The news has already reported that about 80% of the passengers’ “next of kin” have been contacted. Family and friends have even gone to both locations’ airports to congregate for support and the latest news. It reminded me of when my mom told me that Ed was missing and how scared and helpless I felt. All of these people on that plane have people who love them but can’t do anything to help. And it’s just a matter of time that we find out whether they are still alive (doubtful at this point) or dead in some ocean, body of water, or forest. The pain they are feeling is something I am acutely aware of. The worst thing is when the only thing you can really do is wait – wait for news of an outcome that you have absolutely zero control over.
This morning, I had a phone interview with a mentoring organization to which I applied. One question I was asked pertained to how I would handle a situation in which I was assigned to a mentee who came from a very different ethnic/socioeconomic background, who may have spoken another language as a first language, and who also may have zero common interests with me.
I had to think about it for a second, but I suppose I expected a question like this based on what I was told during the initial training session. My general response was this: human beings tend to point out and recognize differences first; it’s almost ingrained in our brains. If you are white sitting in a room, and a black person walks in, the first thing your mind subconsciously registers is, “That person is black. That person does not look like me.” You aren’t aware of it. It’s just how your mind works. Our real challenge is to put all that type of thinking aside and realize that as much as we think we are all different, we are really all the same.
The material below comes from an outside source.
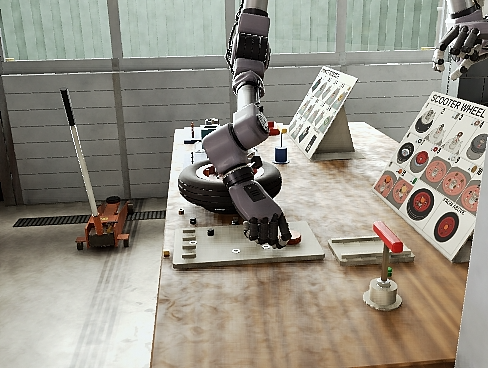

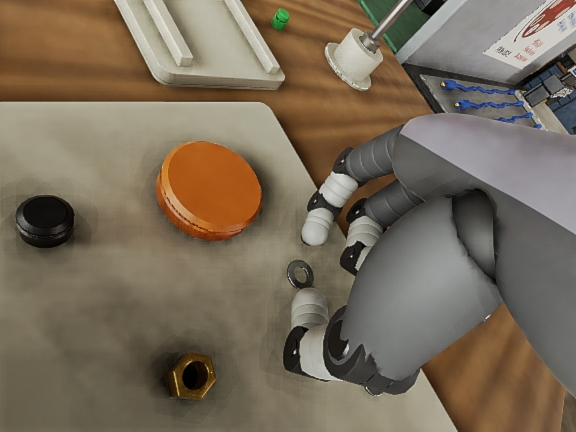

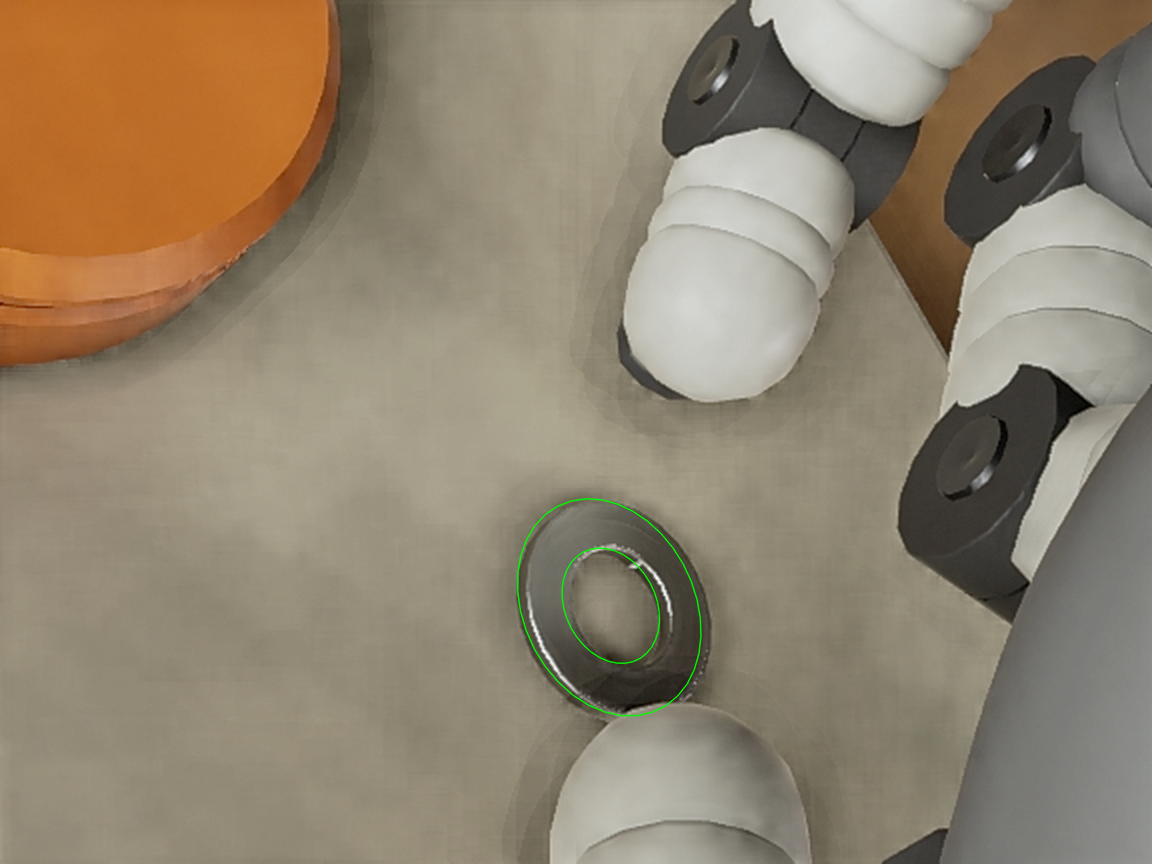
We all are human beings who breathe and have hearts that beat. We all were born and raised onto the same earth under the same sky. We all have parents in some form, whether by blood or not, and these are all the things that bond us. All of us have relationships – parents, siblings, cousins, friends, teachers – whatever they are, that we could then share and discuss. These are things that we do share that bond us. It’s just up to us how we want to use that to get closer and know each other better.
Your parents will likely be the most honest people you will ever know – at least, honest when it comes to what they think of and how they perceive you. Sometimes, you will love it, and other times (maybe most times) even hate it, but let’s face it – they’re probably doing it because they know that no one else has the guts to be as blunt. When you have crappy grades, they will remind you to work harder. You, in turn, will resent them and curse under your breath. When the guy you love dumps you and they tell you that they saw it coming ages ago, you will cry and want to hate them. And when they tell you that you are getting older and can see the age on your face, you will give them a look like, “great, I already knew that, but I was hoping no one else could see it!” That was me last week.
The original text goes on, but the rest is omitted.